Сцена кажется ему совсем близкой. Время промелькнуло быстро, и теперь
хотелось бы выяснить, что все же у него осталось.
В большой палате завтракают. Впечатление довольно внушительное: никто не
разговаривает, и слышится лишь звяканье вилок и ложек о тарелки.
Медсестры в своей комнате, должно быть, болтают о больных, а поскольку он
человек в Париже известный, наверное, расспрашивают м-ль Бланш.
Жалуется ли она, что он не выказывает ни желания ей помочь, ни
признательности? Посвящает ли она их в некоторые интимные подробности насчет
его тела или поведения?
"К чему? - думает он снова, как когда-то на пристани в Фекане.

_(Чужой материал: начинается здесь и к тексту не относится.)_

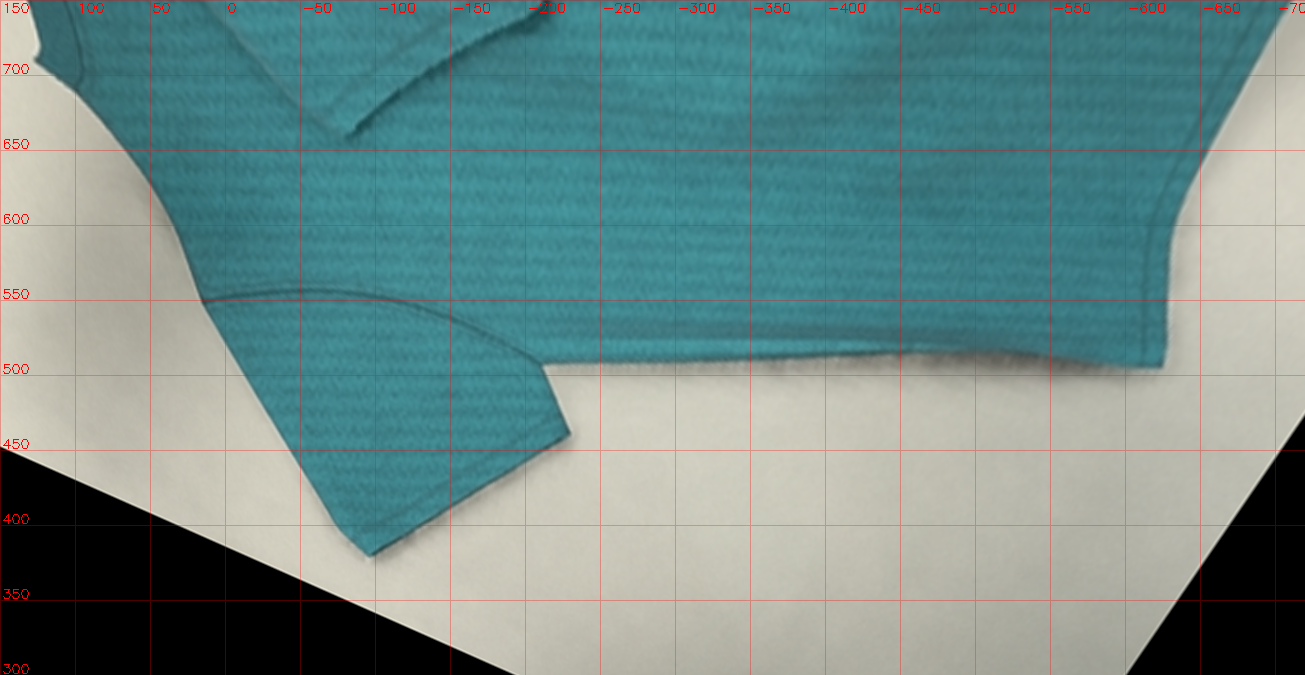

Впрочем, под одеялом хорошо; солнечный луч уже дошел до угла палаты,
через форточку врываются струйки свежего воздуха.
Но радости, увы, приходит конец. Он узнает шаги медсестры. Она чуть
приостанавливается, чтобы закурить сигарету, и еще, вероятно, для того,
чтобы придать лицу веселое выражение, что тоже входит в лечение.
Войдя в палату, она шутит:
- Ну как вы без меня не скучали? Вам ничего не понадобилось?
Не спрашивая, она снимает салфетку, закрывающую судно, поднимает одеяло и
ставит сосуд ему между бедер. Даже это теперь от него не зависит!
Первый сеанс пассивных упражнений, предписанных профессором Одуаром,
разочаровал. Он не ждал никаких терапевтических чудес, но все упражнения
заключались в том, что сестра приподняла его плечо на несколько сантиметров
над постелью и опустила на место, потом проделала то же самое с предплечьем,
кистью и парализованной ногой. Поначалу в его глазах невольно появляется
испуг перед неизвестностью, но м-ль Бланш его успокаивает:
- Не бойтесь, я обещаю, что ничего плохого с вами не случится.
Она садится на край кровати и начинает заниматься его правой ногой. При
этом она откидывает одеяло, и его член оказывается на виду. Его смущение
усугубляется тем, что, несмотря на полное отсутствие каких-либо эротических
мыслей, начинается эрекция - вероятно, по чисто механическим причинам.
Сестра делает вид, что ничего не замечает. Словно преподаватель гимнастики,
она считает движения:
- Пять... шесть... семь... восемь...
После двенадцатого раза она снова укрывает его одеялом.